Removing the label removes the namespace from the operator's reconciler set on the next pass; the per-namespace RoleBinding is garbage-collected. Any ApplicationInstance or Operation CRs that remain in the un-labeled namespace are no longer reconciled. (Deletion of CRs in un-labeled namespaces requires a human to clean up, by design.)

RBAC for Operation admission

A separate dimension of RBAC is "which Operation types are allowed in which namespace". This is enforced by the operator's validating admission webhook, not by Kubernetes RBAC, because the question is not "can this principal create an Operation" but "is this combination of type, engine, and target permitted by the operation template the namespace is authorized to run". The template/capability model is documented in ../operations/operation-templates.md.

A summary: a namespace's Cluster.status.managedNamespaces[].allowedOperationTemplates[] list constrains what Operation CRs can be admitted. If a request names a template not in the list, the webhook rejects with reason OperationTemplateNotAllowedInNamespace.

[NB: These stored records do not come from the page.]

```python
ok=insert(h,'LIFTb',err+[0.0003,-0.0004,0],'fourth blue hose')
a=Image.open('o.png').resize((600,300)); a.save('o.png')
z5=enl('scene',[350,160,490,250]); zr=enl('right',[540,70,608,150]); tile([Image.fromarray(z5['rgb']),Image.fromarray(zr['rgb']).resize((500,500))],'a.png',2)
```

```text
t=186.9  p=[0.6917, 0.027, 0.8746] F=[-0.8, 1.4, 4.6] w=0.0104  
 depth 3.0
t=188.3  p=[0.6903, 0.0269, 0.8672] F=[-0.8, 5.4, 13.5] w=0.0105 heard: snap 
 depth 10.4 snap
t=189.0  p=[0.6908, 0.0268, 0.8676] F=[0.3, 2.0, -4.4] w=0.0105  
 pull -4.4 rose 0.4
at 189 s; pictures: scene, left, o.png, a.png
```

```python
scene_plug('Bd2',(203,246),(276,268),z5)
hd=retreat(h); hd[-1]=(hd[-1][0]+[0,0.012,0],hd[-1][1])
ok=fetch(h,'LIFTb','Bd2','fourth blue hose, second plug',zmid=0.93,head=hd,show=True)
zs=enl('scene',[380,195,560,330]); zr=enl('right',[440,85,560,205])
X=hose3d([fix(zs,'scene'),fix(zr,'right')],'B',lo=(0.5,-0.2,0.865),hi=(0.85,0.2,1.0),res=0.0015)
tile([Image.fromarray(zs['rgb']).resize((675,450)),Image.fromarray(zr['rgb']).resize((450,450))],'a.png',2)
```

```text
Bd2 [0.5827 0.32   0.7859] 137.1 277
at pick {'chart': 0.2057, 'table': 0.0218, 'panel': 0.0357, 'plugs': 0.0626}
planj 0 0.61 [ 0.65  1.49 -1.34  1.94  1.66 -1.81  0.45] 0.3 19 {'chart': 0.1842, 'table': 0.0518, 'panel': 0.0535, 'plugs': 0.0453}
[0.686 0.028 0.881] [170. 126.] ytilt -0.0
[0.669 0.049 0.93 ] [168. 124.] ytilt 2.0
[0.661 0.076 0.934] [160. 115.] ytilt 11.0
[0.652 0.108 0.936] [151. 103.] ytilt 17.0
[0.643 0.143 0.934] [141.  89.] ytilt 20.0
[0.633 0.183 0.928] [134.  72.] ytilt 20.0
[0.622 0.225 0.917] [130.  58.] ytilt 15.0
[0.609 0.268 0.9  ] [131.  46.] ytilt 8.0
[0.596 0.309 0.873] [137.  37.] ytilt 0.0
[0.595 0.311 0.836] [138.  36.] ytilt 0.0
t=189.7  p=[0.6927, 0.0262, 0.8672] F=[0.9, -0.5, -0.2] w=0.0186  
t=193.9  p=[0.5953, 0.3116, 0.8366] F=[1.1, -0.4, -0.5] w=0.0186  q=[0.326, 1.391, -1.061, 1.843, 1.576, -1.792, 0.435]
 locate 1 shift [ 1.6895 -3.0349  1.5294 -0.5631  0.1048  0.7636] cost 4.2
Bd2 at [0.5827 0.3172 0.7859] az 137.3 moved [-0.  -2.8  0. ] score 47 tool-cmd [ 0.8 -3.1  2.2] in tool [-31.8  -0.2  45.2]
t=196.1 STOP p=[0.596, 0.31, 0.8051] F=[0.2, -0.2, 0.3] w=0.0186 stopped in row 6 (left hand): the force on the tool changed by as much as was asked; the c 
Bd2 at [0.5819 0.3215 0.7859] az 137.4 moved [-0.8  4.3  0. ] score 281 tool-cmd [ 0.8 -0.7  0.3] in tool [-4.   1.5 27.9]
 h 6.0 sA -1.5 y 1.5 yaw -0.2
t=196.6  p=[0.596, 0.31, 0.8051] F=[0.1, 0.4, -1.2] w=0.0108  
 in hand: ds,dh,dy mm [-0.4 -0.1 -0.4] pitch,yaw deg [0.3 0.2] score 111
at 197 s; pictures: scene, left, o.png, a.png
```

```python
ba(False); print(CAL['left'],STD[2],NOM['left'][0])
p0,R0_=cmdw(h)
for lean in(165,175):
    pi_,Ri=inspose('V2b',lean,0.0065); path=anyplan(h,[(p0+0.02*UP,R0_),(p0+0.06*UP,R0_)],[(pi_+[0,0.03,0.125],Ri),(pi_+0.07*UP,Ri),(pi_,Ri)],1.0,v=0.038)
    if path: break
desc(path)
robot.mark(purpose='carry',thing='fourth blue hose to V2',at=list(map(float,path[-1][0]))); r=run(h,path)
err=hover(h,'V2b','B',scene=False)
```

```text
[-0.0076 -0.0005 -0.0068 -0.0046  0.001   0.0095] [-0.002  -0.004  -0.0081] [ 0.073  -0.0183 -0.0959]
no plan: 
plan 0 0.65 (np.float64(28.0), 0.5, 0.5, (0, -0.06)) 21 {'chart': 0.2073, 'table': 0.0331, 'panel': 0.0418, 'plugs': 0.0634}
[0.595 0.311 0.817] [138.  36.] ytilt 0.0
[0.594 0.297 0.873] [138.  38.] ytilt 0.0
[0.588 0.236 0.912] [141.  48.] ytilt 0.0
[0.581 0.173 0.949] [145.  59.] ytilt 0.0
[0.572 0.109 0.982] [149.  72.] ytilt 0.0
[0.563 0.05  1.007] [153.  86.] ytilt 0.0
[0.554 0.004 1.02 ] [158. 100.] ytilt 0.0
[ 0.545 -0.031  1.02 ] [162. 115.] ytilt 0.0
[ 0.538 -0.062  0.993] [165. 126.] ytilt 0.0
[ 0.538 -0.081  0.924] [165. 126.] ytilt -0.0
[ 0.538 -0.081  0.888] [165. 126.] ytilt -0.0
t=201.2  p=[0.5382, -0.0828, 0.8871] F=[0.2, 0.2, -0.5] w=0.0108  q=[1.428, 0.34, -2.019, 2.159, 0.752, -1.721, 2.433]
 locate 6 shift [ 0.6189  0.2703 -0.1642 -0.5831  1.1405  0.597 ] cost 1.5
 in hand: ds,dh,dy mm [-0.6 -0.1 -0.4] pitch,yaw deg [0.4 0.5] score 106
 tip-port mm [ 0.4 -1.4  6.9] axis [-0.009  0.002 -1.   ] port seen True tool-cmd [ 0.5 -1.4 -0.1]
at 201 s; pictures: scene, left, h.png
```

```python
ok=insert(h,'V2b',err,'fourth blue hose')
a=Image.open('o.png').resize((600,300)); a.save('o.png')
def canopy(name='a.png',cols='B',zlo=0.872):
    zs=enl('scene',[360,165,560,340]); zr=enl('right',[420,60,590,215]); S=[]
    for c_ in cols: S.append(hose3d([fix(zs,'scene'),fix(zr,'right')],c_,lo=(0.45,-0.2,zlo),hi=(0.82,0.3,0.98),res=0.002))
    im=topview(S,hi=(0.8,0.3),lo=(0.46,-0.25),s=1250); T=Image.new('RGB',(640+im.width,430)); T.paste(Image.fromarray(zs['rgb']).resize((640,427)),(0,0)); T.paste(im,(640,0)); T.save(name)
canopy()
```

Verifying RBAC on a running cluster

Useful one-liners during install or audit:

kubectl auth can-i create helmreleases.helm.toolkit.fluxcd.io \
  --as=system:serviceaccount:vworkspace-system:vworkspace-app-operator -n org-myteam
# expected: yes

kubectl auth can-i list secrets -A \
  --as=system:serviceaccount:vworkspace-system:vworkspace-app-operator
# expected: no

kubectl auth can-i create clusterrolebindings.rbac.authorization.k8s.io \
  --as=system:serviceaccount:vworkspace-system:vworkspace-app-operator
# expected: no

If any of these answer "yes" beyond the expected set, the RBAC has drifted from the bundle's defaults. Review the active ClusterRoleBindings on the vworkspace-app-operator ServiceAccount and reconcile to the chart.